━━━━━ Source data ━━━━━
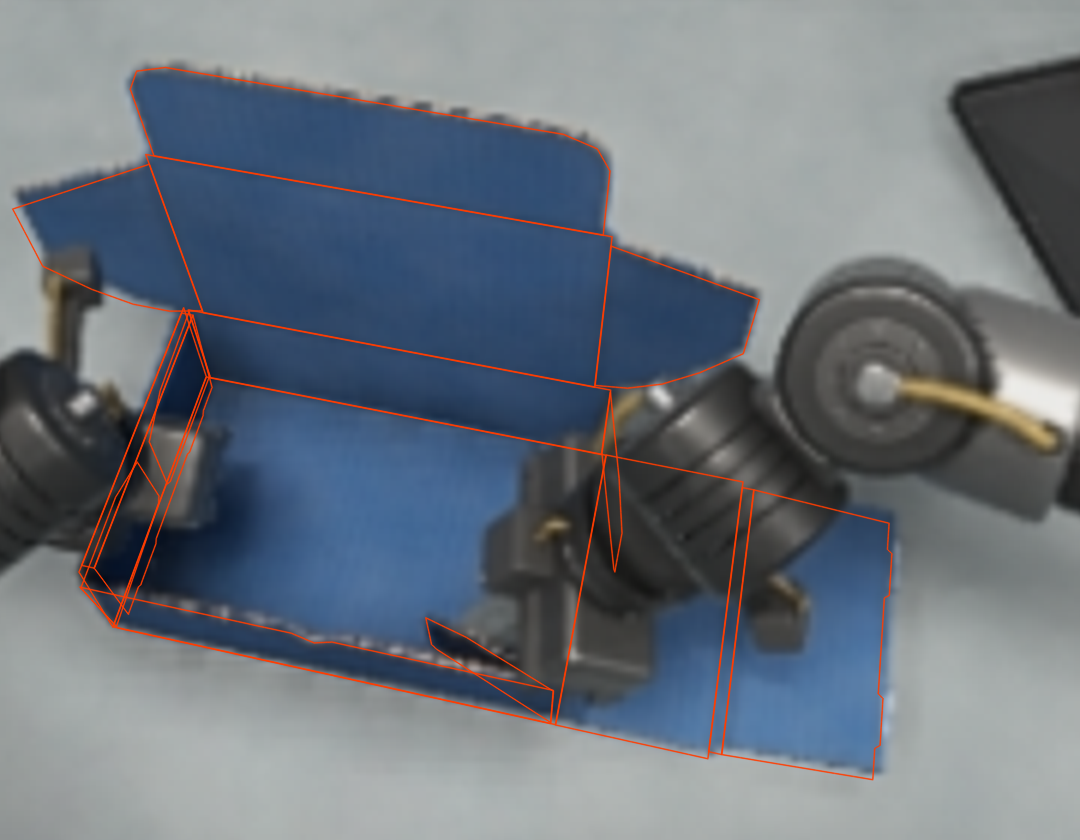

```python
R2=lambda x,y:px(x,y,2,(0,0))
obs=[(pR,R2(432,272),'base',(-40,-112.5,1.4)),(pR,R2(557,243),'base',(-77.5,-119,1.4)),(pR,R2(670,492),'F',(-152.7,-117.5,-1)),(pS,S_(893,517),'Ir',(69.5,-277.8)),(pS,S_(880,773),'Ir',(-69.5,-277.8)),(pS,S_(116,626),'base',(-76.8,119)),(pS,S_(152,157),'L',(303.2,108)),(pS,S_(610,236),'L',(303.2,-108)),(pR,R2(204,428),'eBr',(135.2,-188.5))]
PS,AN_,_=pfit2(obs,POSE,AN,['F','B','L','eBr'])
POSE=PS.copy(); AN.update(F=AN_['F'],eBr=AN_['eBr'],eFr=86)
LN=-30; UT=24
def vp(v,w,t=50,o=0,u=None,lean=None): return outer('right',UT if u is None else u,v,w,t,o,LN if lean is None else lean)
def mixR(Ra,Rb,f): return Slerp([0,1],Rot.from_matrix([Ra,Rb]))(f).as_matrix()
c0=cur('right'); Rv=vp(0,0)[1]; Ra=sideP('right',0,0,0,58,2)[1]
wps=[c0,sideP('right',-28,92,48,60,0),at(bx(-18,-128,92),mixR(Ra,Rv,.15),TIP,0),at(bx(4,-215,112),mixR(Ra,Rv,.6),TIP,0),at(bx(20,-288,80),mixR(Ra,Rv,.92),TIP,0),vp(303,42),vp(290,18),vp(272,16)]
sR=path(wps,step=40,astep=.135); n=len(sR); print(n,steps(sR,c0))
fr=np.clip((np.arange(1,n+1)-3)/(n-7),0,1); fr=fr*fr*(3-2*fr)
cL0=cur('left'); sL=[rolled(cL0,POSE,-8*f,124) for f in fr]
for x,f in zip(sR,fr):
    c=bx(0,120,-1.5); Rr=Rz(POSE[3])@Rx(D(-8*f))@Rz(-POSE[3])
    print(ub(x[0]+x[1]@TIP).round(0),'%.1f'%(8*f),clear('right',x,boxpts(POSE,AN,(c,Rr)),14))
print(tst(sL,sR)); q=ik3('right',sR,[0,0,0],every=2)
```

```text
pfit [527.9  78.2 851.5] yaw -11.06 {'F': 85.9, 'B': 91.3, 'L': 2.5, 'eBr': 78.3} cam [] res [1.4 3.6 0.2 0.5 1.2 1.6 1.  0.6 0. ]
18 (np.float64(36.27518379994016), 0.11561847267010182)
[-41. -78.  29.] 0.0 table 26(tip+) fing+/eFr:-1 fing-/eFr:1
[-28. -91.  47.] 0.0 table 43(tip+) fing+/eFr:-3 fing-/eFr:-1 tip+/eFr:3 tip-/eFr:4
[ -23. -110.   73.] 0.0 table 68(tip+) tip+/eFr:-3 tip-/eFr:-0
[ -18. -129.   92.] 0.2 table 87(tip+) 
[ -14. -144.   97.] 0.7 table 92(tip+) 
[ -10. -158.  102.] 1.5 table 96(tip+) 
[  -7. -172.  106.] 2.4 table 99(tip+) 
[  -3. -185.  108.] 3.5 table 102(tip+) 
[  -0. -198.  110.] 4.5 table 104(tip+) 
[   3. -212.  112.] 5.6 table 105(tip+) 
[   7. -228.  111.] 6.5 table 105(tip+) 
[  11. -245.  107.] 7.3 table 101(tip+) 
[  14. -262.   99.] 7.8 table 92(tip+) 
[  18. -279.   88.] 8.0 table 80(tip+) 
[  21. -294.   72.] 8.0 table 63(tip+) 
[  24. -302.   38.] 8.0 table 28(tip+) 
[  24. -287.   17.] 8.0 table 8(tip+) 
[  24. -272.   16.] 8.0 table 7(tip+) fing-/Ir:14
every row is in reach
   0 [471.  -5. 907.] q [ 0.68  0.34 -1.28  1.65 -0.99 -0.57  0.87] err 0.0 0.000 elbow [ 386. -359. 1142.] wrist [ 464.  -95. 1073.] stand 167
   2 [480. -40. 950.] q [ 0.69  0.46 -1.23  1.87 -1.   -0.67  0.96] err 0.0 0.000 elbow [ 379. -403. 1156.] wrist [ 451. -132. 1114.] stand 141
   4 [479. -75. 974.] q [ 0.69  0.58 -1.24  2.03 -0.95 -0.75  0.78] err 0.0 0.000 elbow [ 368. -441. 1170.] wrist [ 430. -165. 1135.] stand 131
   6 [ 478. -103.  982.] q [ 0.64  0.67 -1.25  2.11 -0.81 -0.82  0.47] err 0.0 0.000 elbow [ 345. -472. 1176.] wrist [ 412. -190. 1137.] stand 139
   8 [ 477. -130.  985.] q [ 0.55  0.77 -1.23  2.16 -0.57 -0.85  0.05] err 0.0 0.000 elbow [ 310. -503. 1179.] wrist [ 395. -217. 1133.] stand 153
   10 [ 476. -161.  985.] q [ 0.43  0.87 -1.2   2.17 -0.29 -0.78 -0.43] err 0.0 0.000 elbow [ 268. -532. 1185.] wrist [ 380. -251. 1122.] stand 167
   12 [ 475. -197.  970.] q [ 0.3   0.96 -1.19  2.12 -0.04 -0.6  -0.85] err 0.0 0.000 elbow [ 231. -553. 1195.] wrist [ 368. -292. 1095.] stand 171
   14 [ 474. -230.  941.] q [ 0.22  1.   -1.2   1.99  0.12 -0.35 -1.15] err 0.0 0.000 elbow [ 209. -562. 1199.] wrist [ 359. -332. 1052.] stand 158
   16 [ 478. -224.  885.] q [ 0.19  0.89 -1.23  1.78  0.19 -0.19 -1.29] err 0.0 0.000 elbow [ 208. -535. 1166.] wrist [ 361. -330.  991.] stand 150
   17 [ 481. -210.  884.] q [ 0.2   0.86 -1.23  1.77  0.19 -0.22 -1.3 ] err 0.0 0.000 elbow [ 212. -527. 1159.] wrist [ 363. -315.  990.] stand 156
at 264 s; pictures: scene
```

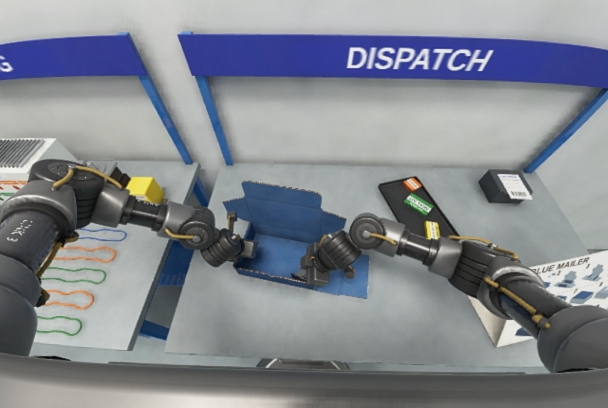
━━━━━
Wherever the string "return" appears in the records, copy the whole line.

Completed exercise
def vp(v,w,t=50,o=0,u=None,lean=None): return outer('right',UT if u is None else u,v,w,t,o,LN if lean is None else lean)
def mixR(Ra,Rb,f): return Slerp([0,1],Rot.from_matrix([Ra,Rb]))(f).as_matrix()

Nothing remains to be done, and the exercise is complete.